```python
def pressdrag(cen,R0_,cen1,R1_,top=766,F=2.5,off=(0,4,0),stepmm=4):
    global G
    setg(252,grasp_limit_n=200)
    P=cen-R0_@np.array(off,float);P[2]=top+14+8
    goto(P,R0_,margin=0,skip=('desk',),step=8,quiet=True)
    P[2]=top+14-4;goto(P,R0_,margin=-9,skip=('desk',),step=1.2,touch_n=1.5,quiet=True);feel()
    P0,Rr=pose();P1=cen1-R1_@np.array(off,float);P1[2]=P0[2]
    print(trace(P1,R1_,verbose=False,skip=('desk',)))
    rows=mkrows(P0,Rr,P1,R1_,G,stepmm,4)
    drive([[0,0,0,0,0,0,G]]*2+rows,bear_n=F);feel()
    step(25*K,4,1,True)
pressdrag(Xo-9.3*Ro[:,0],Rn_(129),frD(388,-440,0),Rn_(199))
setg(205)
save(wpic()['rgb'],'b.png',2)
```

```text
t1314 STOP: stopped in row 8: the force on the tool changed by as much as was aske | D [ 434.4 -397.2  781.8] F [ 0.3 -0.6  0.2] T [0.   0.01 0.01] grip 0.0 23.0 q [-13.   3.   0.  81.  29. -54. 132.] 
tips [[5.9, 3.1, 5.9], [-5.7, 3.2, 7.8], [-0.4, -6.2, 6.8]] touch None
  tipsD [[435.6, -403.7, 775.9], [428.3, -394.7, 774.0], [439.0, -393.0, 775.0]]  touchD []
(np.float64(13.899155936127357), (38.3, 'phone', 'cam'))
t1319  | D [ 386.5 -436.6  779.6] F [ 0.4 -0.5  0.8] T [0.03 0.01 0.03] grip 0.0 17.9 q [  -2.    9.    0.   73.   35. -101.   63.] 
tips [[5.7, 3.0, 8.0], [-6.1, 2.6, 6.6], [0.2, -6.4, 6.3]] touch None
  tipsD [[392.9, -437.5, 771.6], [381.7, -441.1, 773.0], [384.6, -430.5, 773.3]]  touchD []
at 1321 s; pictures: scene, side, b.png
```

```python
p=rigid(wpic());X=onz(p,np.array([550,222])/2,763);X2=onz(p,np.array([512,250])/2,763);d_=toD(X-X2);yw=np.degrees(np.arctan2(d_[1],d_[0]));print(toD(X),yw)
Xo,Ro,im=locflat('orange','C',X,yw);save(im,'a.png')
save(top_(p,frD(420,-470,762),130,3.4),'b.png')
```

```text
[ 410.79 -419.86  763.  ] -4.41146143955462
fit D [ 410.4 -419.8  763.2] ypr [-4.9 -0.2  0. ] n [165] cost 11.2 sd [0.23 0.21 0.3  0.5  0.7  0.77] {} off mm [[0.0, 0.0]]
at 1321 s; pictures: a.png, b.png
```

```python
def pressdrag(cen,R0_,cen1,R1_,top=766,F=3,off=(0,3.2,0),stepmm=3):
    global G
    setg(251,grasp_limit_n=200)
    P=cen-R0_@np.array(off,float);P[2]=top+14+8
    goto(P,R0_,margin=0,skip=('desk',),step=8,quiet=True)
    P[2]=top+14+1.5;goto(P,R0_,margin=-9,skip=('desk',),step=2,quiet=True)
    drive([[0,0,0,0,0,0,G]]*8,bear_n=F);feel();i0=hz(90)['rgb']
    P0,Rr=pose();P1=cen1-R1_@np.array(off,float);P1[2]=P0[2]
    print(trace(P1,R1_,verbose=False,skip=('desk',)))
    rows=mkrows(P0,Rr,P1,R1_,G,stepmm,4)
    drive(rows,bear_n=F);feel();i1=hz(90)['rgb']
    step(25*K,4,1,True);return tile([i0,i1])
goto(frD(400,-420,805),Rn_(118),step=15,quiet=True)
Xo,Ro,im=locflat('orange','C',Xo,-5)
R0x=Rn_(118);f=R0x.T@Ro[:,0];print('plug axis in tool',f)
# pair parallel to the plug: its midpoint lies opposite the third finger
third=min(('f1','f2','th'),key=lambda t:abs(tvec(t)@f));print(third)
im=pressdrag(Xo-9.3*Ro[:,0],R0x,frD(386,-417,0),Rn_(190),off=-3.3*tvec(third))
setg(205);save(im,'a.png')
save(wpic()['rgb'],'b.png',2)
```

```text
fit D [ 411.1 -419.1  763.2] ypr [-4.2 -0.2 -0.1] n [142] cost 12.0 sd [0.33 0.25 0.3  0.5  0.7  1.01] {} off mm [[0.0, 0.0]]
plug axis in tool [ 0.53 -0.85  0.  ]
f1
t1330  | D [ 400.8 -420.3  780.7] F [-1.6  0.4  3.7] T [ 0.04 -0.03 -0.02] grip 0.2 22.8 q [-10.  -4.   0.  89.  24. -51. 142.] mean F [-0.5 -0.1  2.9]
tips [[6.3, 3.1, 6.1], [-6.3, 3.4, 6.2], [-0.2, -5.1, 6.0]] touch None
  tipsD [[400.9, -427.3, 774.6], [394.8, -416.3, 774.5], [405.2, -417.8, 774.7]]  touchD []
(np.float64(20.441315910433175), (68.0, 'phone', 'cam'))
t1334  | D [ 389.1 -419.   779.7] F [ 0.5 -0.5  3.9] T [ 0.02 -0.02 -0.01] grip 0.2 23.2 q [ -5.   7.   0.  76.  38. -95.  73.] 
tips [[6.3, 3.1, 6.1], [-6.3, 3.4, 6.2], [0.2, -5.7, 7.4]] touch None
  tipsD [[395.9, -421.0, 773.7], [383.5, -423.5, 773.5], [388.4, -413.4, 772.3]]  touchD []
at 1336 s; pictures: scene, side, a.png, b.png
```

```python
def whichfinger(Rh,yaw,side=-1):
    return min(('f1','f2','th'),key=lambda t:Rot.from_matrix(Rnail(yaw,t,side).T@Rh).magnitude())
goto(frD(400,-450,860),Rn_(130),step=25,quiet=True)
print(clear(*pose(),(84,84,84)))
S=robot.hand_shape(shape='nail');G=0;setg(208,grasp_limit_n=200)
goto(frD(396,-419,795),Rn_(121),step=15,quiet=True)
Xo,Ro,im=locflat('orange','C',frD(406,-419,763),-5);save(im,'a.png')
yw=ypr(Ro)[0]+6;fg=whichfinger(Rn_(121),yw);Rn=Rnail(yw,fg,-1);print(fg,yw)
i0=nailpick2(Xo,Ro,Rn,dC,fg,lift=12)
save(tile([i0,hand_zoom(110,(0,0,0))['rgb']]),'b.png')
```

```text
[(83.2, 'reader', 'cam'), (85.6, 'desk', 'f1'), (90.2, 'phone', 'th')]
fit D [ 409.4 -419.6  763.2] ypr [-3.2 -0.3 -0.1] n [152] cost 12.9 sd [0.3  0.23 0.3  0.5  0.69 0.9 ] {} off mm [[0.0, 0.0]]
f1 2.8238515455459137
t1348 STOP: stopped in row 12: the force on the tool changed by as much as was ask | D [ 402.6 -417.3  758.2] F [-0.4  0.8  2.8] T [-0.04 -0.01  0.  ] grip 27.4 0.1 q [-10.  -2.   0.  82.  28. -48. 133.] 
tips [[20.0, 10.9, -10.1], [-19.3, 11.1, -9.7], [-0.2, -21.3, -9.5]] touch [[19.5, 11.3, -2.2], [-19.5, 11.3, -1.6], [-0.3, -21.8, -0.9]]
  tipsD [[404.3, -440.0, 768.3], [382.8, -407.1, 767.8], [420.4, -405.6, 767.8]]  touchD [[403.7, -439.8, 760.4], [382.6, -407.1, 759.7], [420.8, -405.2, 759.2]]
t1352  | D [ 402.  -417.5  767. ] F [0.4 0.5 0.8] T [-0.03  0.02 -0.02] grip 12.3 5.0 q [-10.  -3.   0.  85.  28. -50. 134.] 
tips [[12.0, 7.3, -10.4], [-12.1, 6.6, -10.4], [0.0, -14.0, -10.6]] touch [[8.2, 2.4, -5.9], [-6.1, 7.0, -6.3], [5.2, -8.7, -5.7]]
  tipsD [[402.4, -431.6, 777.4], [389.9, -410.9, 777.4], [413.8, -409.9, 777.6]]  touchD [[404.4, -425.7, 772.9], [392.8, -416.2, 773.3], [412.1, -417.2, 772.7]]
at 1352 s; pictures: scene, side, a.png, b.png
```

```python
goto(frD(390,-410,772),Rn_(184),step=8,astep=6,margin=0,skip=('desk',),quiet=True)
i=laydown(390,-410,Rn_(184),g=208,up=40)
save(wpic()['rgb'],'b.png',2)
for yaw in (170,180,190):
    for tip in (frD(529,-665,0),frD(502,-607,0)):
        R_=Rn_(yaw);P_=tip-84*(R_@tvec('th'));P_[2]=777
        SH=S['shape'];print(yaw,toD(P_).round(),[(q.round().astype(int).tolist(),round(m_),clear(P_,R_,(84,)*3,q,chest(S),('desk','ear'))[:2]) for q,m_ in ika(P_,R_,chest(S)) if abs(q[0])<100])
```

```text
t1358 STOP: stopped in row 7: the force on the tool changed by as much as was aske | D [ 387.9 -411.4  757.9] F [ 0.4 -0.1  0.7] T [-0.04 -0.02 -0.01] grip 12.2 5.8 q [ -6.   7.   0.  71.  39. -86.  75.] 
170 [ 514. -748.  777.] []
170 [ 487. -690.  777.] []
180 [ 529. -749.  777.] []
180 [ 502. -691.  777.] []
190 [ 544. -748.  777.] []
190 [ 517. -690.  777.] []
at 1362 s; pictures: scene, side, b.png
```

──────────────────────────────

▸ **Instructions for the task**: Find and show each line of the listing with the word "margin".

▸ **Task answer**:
    goto(P,R0_,margin=0,skip=('desk',),step=8,quiet=True)
    P[2]=top+14-4;goto(P,R0_,margin=-9,skip=('desk',),step=1.2,touch_n=1.5,quiet=True);feel()
    goto(P,R0_,margin=0,skip=('desk',),step=8,quiet=True)
    P[2]=top+14+1.5;goto(P,R0_,margin=-9,skip=('desk',),step=2,quiet=True)
goto(frD(390,-410,772),Rn_(184),step=8,astep=6,margin=0,skip=('desk',),quiet=True)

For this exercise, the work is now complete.